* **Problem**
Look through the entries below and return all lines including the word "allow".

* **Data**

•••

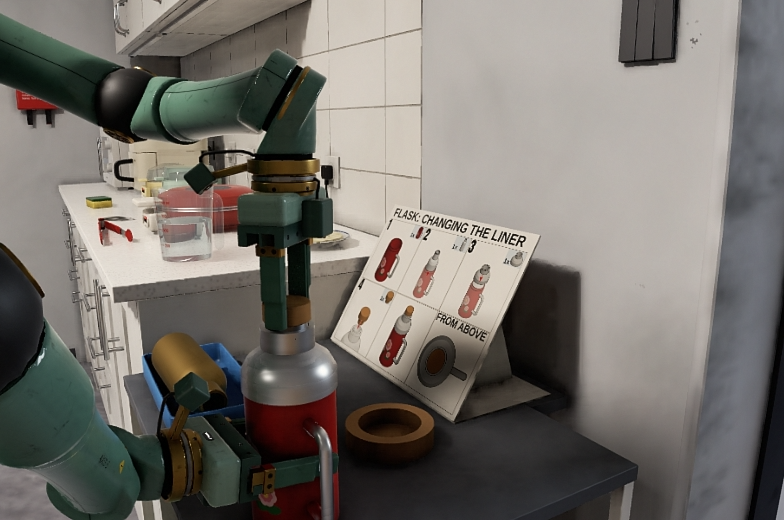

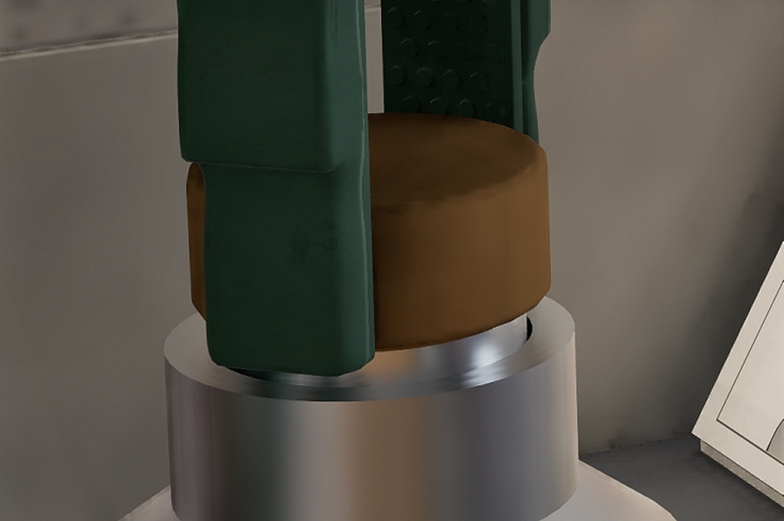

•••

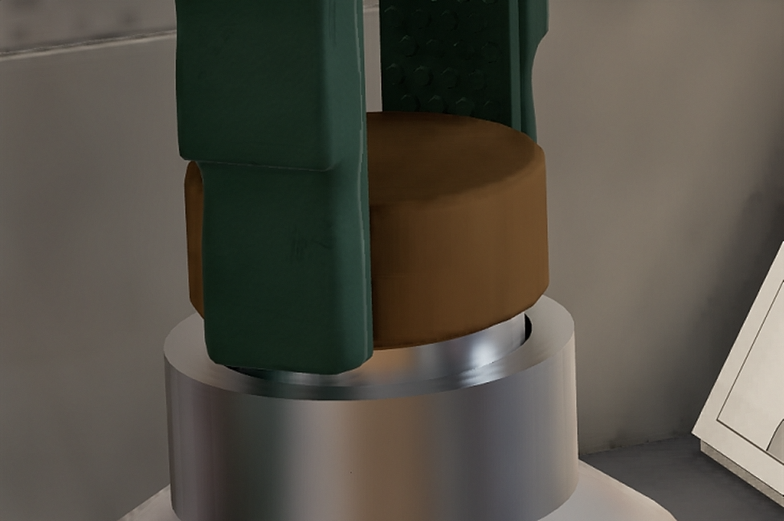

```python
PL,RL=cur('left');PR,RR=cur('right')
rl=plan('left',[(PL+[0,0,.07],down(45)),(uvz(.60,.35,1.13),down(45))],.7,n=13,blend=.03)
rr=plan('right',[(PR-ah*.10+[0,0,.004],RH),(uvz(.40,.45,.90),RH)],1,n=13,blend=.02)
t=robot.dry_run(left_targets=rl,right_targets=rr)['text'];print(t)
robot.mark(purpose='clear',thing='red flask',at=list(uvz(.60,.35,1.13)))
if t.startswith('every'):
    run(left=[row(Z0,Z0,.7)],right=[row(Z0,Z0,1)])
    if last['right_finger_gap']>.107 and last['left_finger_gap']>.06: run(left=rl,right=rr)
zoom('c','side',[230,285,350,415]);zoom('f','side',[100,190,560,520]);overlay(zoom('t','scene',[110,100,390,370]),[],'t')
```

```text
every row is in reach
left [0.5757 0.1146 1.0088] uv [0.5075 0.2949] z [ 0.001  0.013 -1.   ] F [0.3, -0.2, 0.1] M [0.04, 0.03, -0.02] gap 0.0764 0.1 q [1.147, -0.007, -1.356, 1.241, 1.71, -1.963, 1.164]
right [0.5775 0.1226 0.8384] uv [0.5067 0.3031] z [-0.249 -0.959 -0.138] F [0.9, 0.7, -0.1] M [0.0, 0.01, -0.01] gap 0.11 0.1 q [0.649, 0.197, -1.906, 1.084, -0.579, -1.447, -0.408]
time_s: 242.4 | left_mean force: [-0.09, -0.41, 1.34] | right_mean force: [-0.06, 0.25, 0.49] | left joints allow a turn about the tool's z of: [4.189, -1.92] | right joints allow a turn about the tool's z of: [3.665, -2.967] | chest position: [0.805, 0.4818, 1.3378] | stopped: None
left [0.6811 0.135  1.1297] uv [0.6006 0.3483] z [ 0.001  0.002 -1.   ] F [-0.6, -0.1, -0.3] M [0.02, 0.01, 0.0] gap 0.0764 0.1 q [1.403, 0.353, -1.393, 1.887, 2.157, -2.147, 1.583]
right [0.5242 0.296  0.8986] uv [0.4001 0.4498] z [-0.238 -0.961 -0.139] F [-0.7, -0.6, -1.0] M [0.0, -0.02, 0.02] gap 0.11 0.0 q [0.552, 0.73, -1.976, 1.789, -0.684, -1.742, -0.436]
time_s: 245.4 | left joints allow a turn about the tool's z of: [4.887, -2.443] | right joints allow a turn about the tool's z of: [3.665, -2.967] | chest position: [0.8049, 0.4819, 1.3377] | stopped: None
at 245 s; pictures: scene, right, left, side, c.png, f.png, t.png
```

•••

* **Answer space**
time_s: 242.4 | left_mean force: [-0.09, -0.41, 1.34] | right_mean force: [-0.06, 0.25, 0.49] | left joints allow a turn about the tool's z of: [4.189, -1.92] | right joints allow a turn about the tool's z of: [3.665, -2.967] | chest position: [0.805, 0.4818, 1.3378] | stopped: None
time_s: 245.4 | left joints allow a turn about the tool's z of: [4.887, -2.443] | right joints allow a turn about the tool's z of: [3.665, -2.967] | chest position: [0.8049, 0.4819, 1.3377] | stopped: None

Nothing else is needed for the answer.